Dans le même temps, tous les vendredis, les fidèles musulmans tentent de venir prier à Al Aqsa. La plupart du temps seuls les hommes âgés de plus de quarante ans y sont autorisés et les femmes. La Vieille Ville est de nouveau quadrillée par l'armée et la police qui décident de qui passe et qui ne passe pas. La tension peut monter à chaque instant mais la plupart du temps les fidèles se contiennent face aux provocations. Ceux qui sont refoulés attendent l'heure de la prière diffusée par hauts- parleurs dans les ruelles intérieures ou les axes routiers extérieures. On voit alors des dizaines de jeunes Palestiniens le nez sur le goudron, dans les bottes des Israéliens ou des sabots de leurs chevaux (la police montée étant généralement également présente), effectuer leur prière? en toute sécurité !

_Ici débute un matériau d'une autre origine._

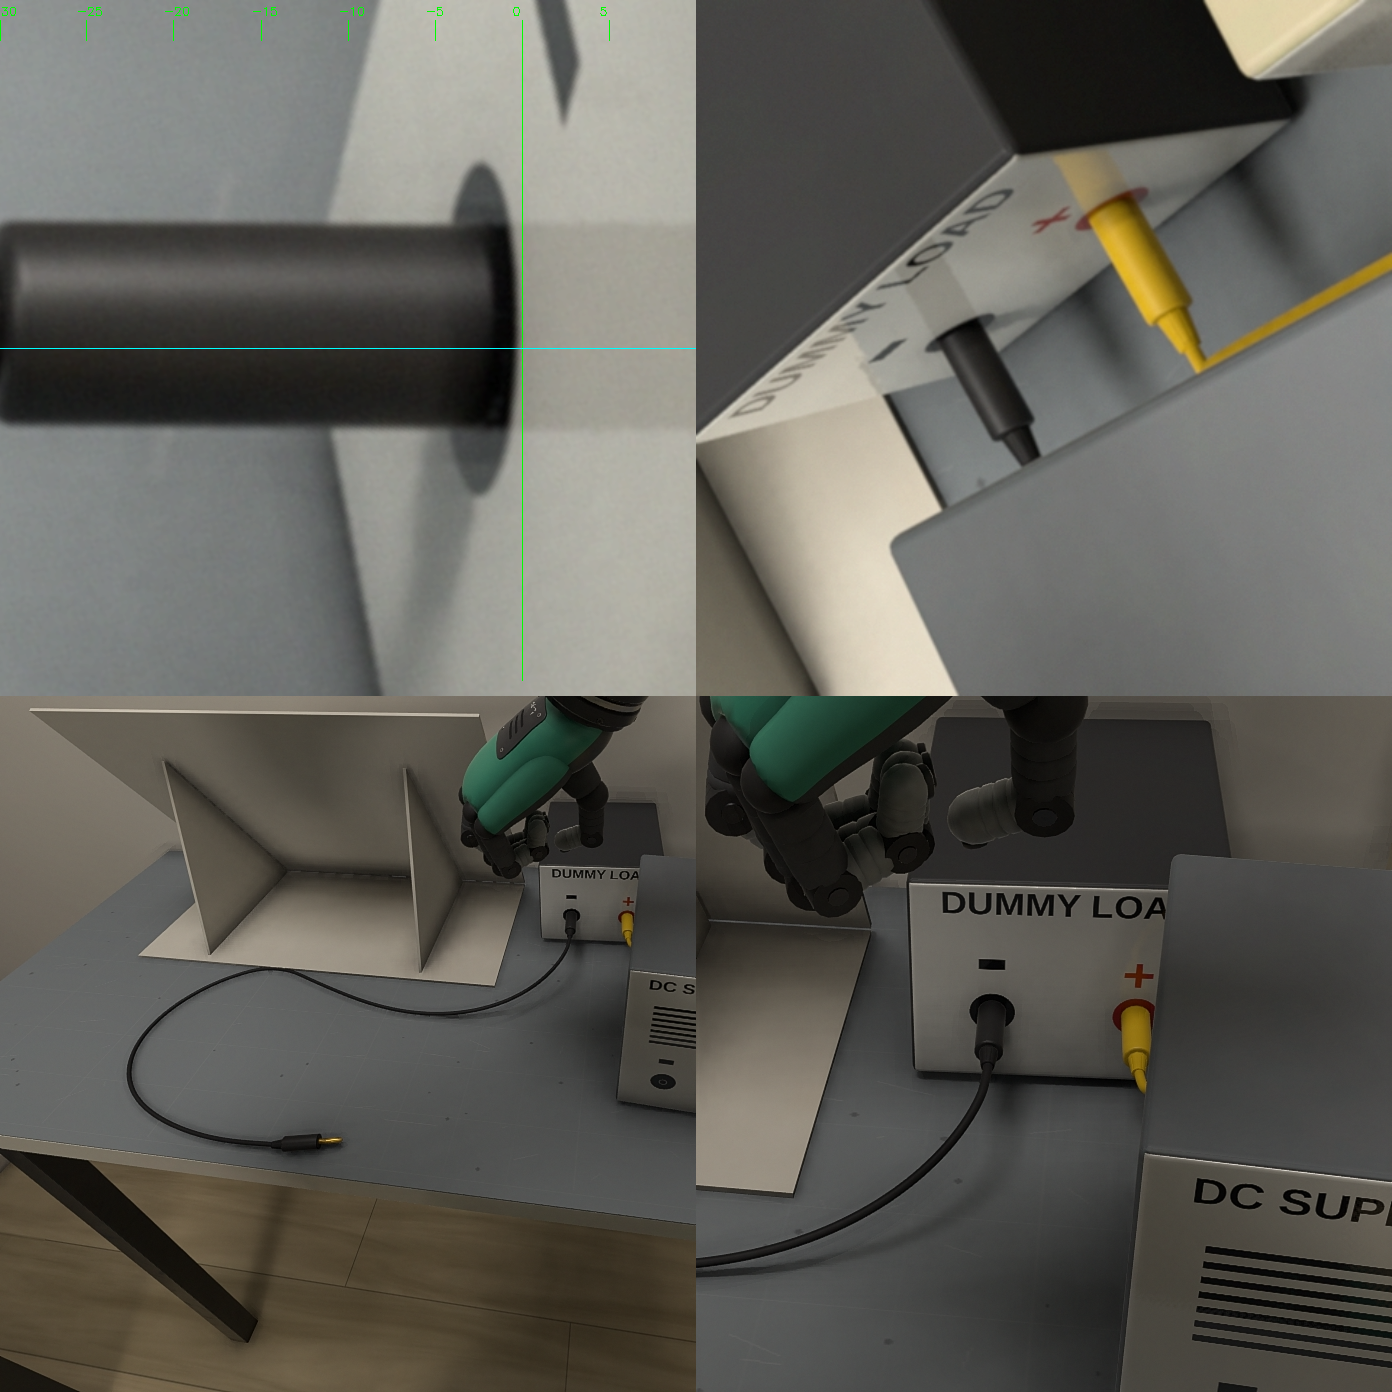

Ces scènes, seuls un petit nombre des chrétiens et des musulmans Palestiniens ont « la chance » d'y assister. La grande majorité d'entre eux sont bloqués, bien avant d'atteindre leurs lieux de cultes, aux chekpoints placés aux entrées et sorties des localités qu'ils habitent. La liberté de culte s'arrête donc là où commence la « sécurité » de l'Etat d'Israël ?
Yérushalaim .
Tous les ans à la fin du mois de mai, les Israéliens fêtent Yom Yérushalaim (le Jour de Jérusalem) sensé célébrer « la réunification » depuis la guerre de 1967 de la Ville sous leur autorité. C'est l'occasion pour des centaines d'entre eux de littéralement prendre d'assaut la partie occupée de la Ville Sainte jusqu'au Mur des lamentations sous la protection de l'armée. Chacun assiste à un déferlement en danse et en chanson à l'intérieur de la Vieille Ville où se précipite de toutes les portes une foule compacte, en majorité des colons. Un flot ininterrompu pendant deux à trois heures jusqu'au Kotel (le Mur des Lamentations) où l'on a dressé un immense podium musical qui empêchera les habitants de la vieille ville de dormir une bonne partie de la nuit. A l'intérieur des murs, dans les ruelles commerçantes, on n'entend plus qu'un bruit de portes de magasins qui se ferment précipitamment les unes après les autres. Les Palestiniens de la Vieille Ville savent ce qui les attend et ne veulent pas prendre de risques. Le climat ressemble soudain à celui qui prévaut quotidiennement dans la Vieille ville de Hébron. Porte de Damas, une poignée d'entre eux, vieillards, femmes et quelques jeunes assistent en famille au « spectacle « qui manque cruellement de la présence de caméras. De 15 à 40 ans c'est une foule qui hurle en l'honneur de « Am Israël ! » (Peuple d'Israël) sous l'oeil des soldats dont l'attitude n'a rien à voir avec celle d'un policier parisien chargé du maintien de l'ordre. Les groupes s'arrêtent en bas des marches le temps d'entamer des chants plus proches des rituels guerriers que des ritournelles amoureuses ou des incantations religieuses. On fait face aux Palestiniens relégués sur le bas côté. Quand un jeune bouscule, difficile de lui rappeler qu'on existe, sans se faire agresser ou qu'un soldat ordonne de reculer? pas aux Israéliens bien entendu? qui narguent pendant de longues minutes les Palestiniens présents. On brandit sous leur nez d'immenses drapeaux frappés de la croix de David, en faisant clairement éclater son refus des « Arabes » et d'un état palestinien. Pas de crainte sécuritaire cette fois pour les forces de l'ordre qui prennent soin de laisser leurs concitoyens juifs israéliens libres de tout mouvement?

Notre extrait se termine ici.